One might be led to believe that the current administration is in favor of expanding retirement savings opportunities. After all, the DOL has somewhat apologetically subverted ERISA to allow the States to sponsor employer-based savings plans. And the President’s recently proposed budget endeavors to provide a national retirement savings program. (See page 135 of the General Explanations of the Administration’s Fiscal Year 2017 Revenue Proposals) So why then would the IRS reverse two decades of regulation that favors cross-tested plans in small businesses, an action that might cause many small employers to terminate their qualified plans or amend them to reduce the employer contribution to employee’s accounts?

Some background may be in order. Cross-tested defined contribution plans are allowed to test equivalent benefit accrual rate (EBAR) groups separately using the ratio percentage test or the average benefits test. Unlike testing for coverage, application of the average benefits test here does not include testing for a reasonable business classification. This has permitted cross-tested plans to create small rate groups each of which meets the modified average benefits test and permits greater relative nonelective contribution (NEC) amounts for HCEs. Typically, the average benefits test for cross-testing finds that the EBARs for HCEs are the same or less than the EBARs for NHCEs.

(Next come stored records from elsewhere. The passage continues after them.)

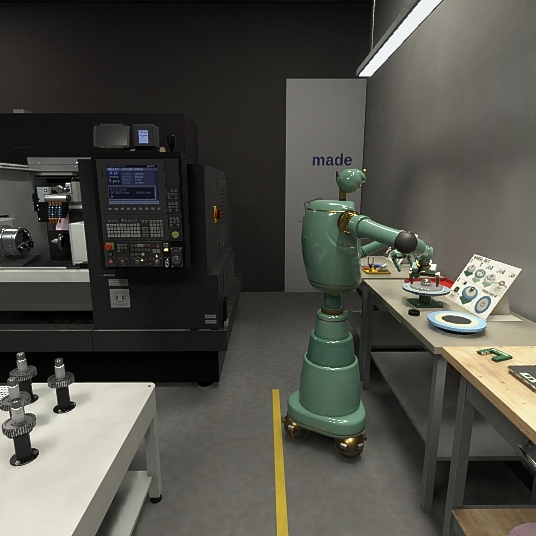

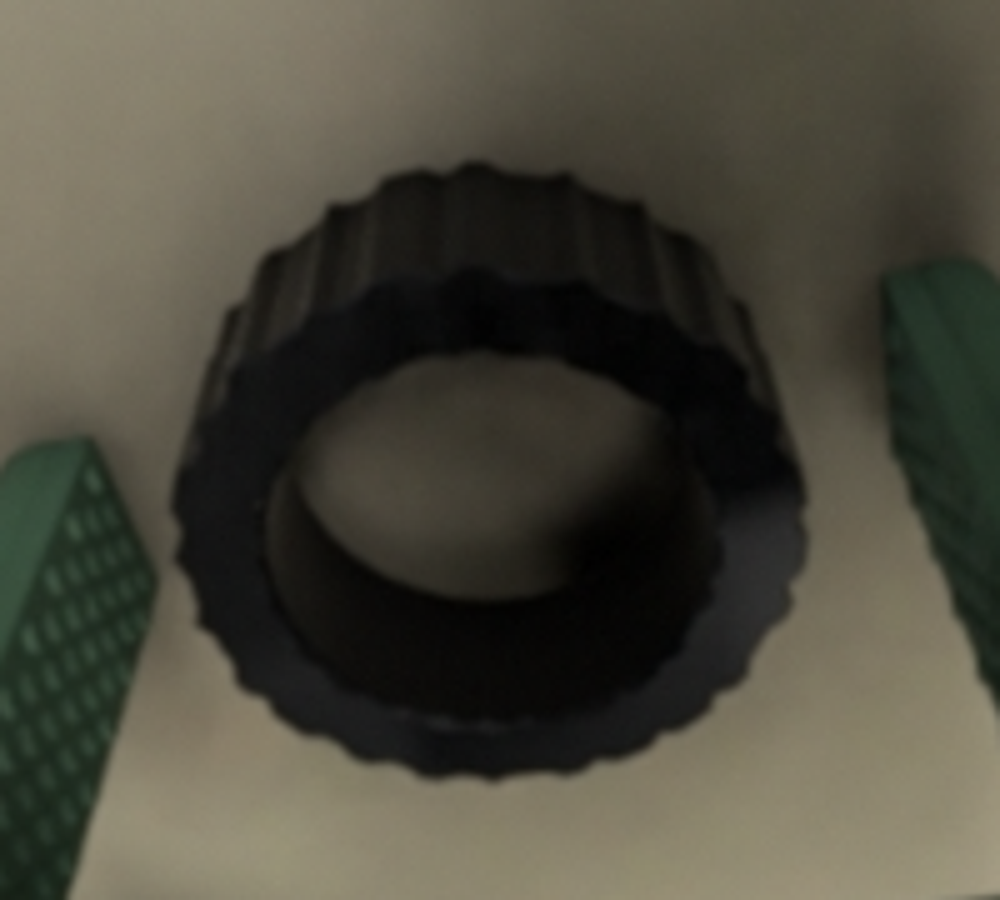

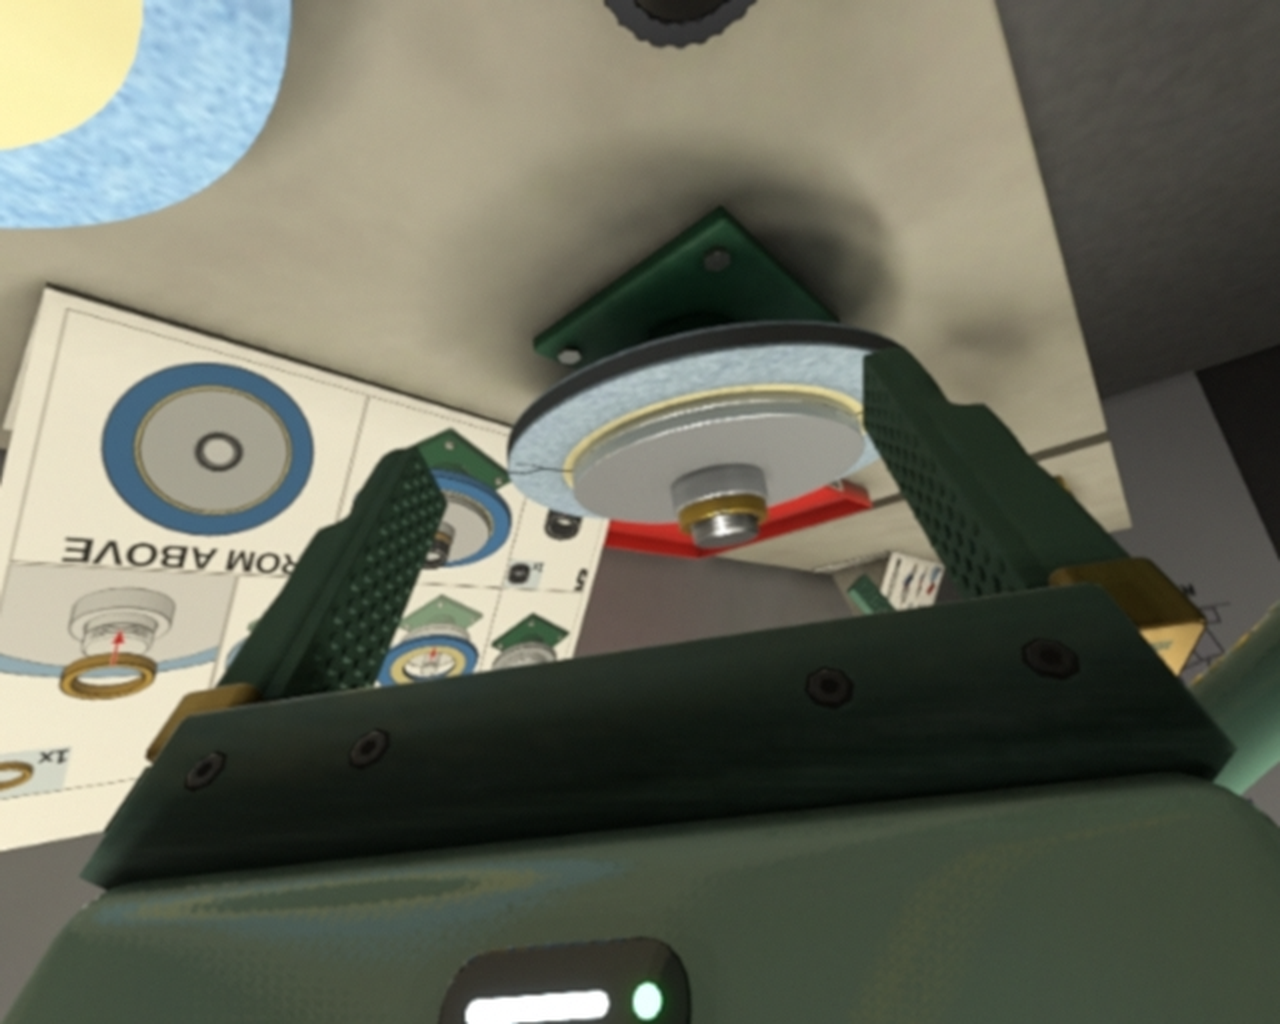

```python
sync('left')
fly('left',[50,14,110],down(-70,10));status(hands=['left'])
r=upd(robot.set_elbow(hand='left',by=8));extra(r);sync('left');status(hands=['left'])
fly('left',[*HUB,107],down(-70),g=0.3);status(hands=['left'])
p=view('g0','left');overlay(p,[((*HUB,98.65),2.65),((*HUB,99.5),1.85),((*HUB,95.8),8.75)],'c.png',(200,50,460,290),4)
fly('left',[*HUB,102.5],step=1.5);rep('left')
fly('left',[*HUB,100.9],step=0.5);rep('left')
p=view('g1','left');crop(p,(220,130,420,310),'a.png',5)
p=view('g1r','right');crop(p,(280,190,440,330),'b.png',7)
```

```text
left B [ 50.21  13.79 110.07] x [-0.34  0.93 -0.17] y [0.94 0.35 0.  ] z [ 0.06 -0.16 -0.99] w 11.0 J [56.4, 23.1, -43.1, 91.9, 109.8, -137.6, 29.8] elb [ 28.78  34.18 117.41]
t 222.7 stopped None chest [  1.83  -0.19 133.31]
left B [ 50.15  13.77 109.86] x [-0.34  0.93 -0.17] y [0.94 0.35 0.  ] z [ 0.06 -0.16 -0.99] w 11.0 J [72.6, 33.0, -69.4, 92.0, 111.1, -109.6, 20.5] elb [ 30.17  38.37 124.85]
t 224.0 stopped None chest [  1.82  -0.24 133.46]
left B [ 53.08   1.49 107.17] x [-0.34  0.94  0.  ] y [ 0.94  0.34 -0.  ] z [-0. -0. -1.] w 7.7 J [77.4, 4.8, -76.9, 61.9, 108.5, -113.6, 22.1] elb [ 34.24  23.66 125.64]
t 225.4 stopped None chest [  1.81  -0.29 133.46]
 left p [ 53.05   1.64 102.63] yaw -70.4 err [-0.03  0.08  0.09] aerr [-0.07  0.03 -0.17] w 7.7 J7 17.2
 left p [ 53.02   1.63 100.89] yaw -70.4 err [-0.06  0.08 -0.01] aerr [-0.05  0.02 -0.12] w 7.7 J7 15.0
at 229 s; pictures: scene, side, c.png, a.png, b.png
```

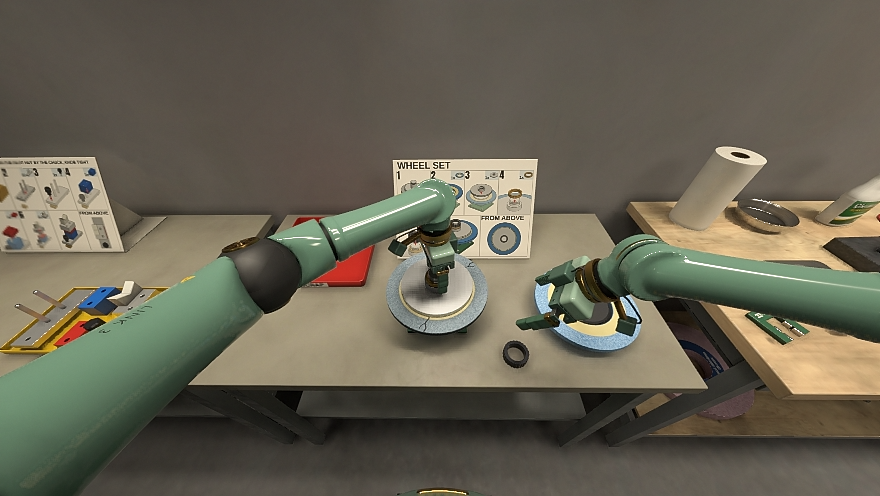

Notwithstanding this EBAR comparison, this allows for a sizeable difference in nonelective contribution allocation rates that benefit the HCEs who are often older and certainly more highly compensated. To take advantage of this otherwise seeming-to-discriminate structure, the plan must provide a gateway NEC of at least 5% of compensation for all eligible NHCEs, a rather generous employer minimum contribution. This trade-off was seen as a fair differentiation that would allow small business owners the opportunity to “skew” contribution allocation rates in their favor while at the same time providing their employees with a meaningful account addition. This has led to adoption of thousands of cross-tested plans benefitting many NHCEs around the country.

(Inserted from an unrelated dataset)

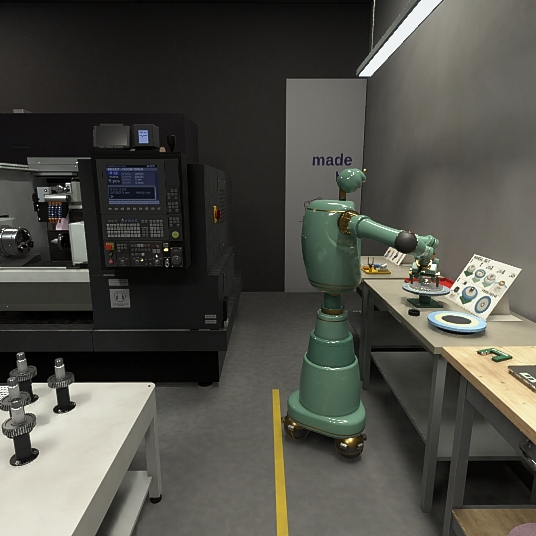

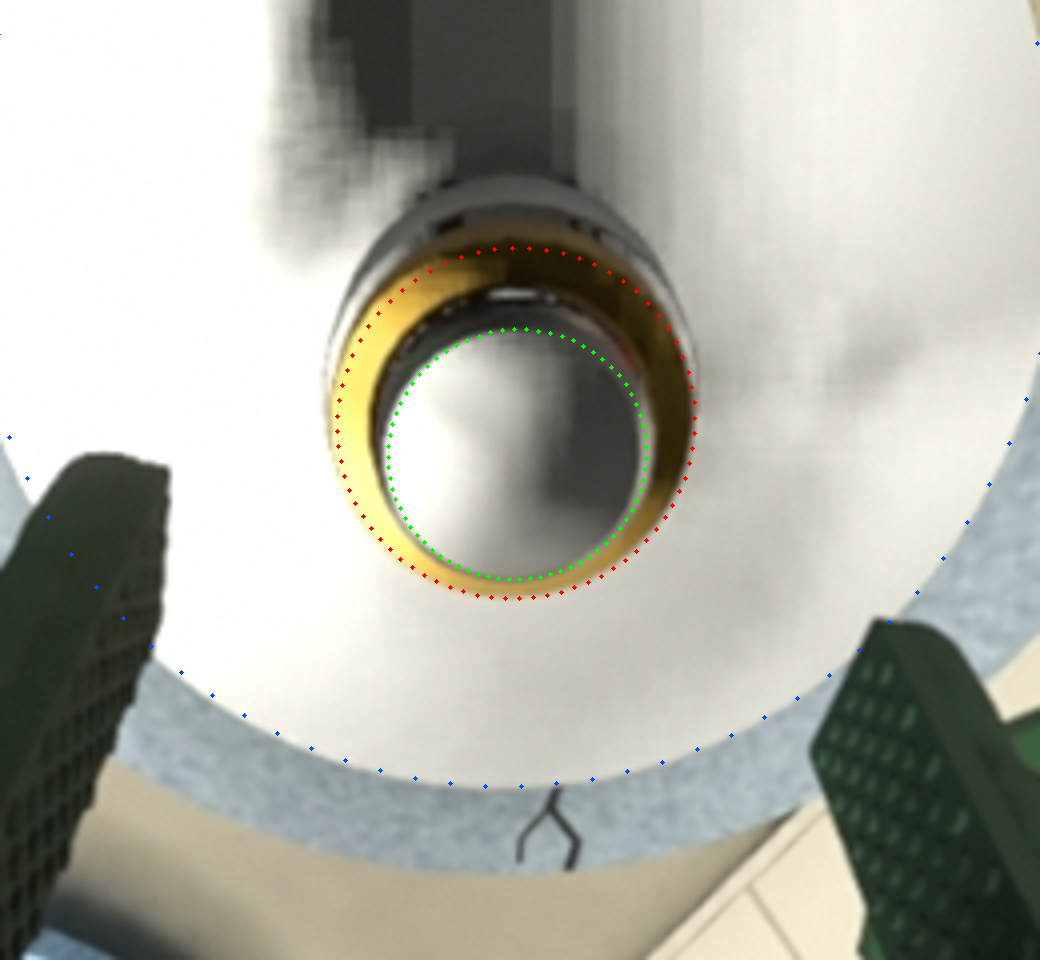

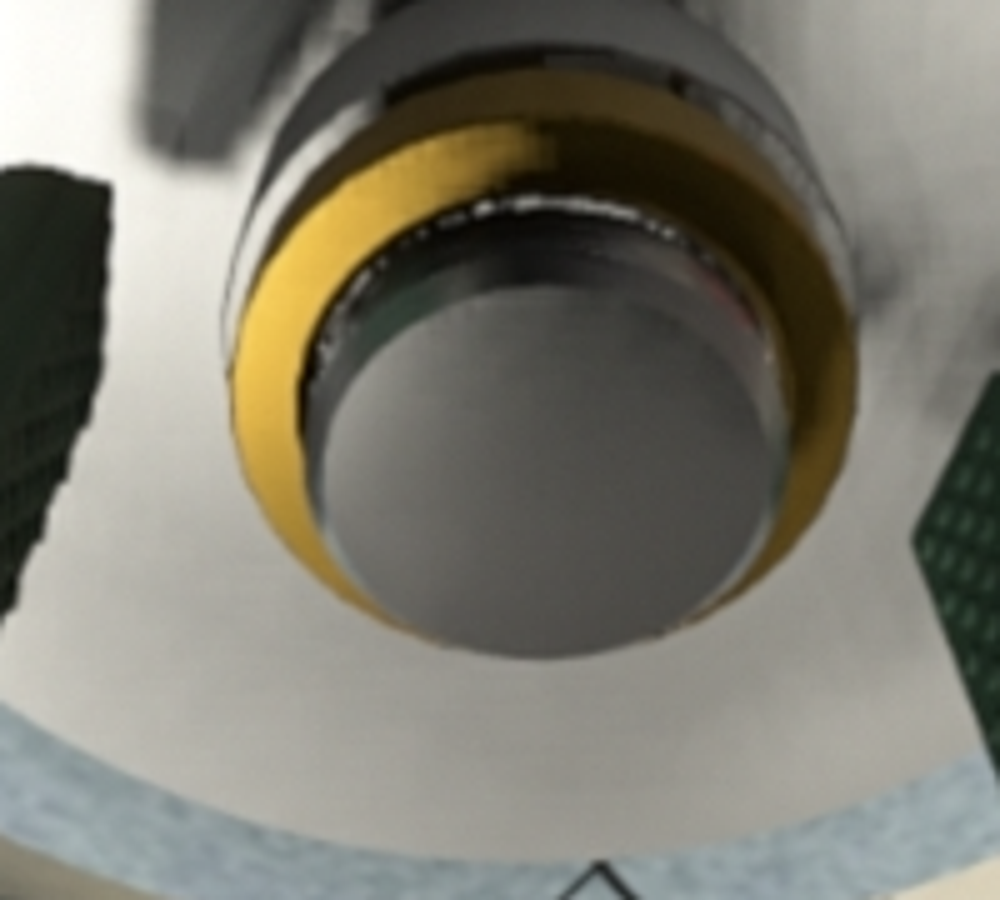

The proposed rule upends the trade-off. By adding the reasonable business classification requirement to the average benefits test for cross-testing purposes (and, of course, leaving the gateway contribution in place), the IRS, in proposed regulation §1.401(a)(4)-13, will force many cross-tested plans to use the ratio percentage test at a far greater cost since the small rate group approach will be eliminated. That will require an increase in the EBARs for the NHCEs in order for a larger rate group to pass the ratio percentage test if the EBAR for the specified HCE is static. That will require a greater NEC for NHCEs, an increased cost that many small businesses simply cannot afford or will not want to contribute for other business reasons (like the high cost of health insurance). And the average benefits test will not be palatable since small rate groups that often include only one NHCE will not be based on a reasonable business classification. A reasonable business classification is based on “all the facts and circumstances . . ., is reasonable and is established under objective business criteria that identify the category of employees who benefit under the plan. Reasonable classifications generally include specified job categories, nature of compensation (i.e., salaried or hourly), geographic location, and similar bona fide business criteria. An enumeration of employees by name or other specific criteria having substantially the same effect as enumeration by name is not considered a reasonable classification.” Treas. Reg. §1.410(b)-4(b). Of course, a “facts and circumstances” test often presents an unknown, one that small businesses are not likely to embrace.

So, why, after all these years, would the IRS change the rule to make it more expensive to sponsor a cross-tested plan, possibly causing many small employers to amend their plans to eliminate NECs or even terminate their plans? The answer may lie in looking at who most adopts these plans. Although there are no available statistics, it is commonly understood that many, possibly the majority of, cross-tested plans have been adopted by professional practices including those dastardly doctors and lawyers, seemingly high earners that the IRS may believe want nothing more than to take advantage of their employees. If the rule is finalized, the affect will likely be a reduction in the size of employer contributions to the accounts of those NHCEs fortunate enough to be participants in cross-tested plans. The impact of the new rule would seem to be contrary to the policy goal of expanding coverage for NHCEs. When looking at annual contribution limits under current law and the President’s goal of limiting the size of a tax-favored account (see the Proposal beginning on page 167 of the General Explanations of the Administration’s Fiscal Year 2017 Revenue Proposals) that would prevent the doctors and lawyers from getting a perceived too large a share of the tax advantage, it doesn’t seem to make policy sense to disrupt a plan structure that provides the gateway contribution for NHCEs.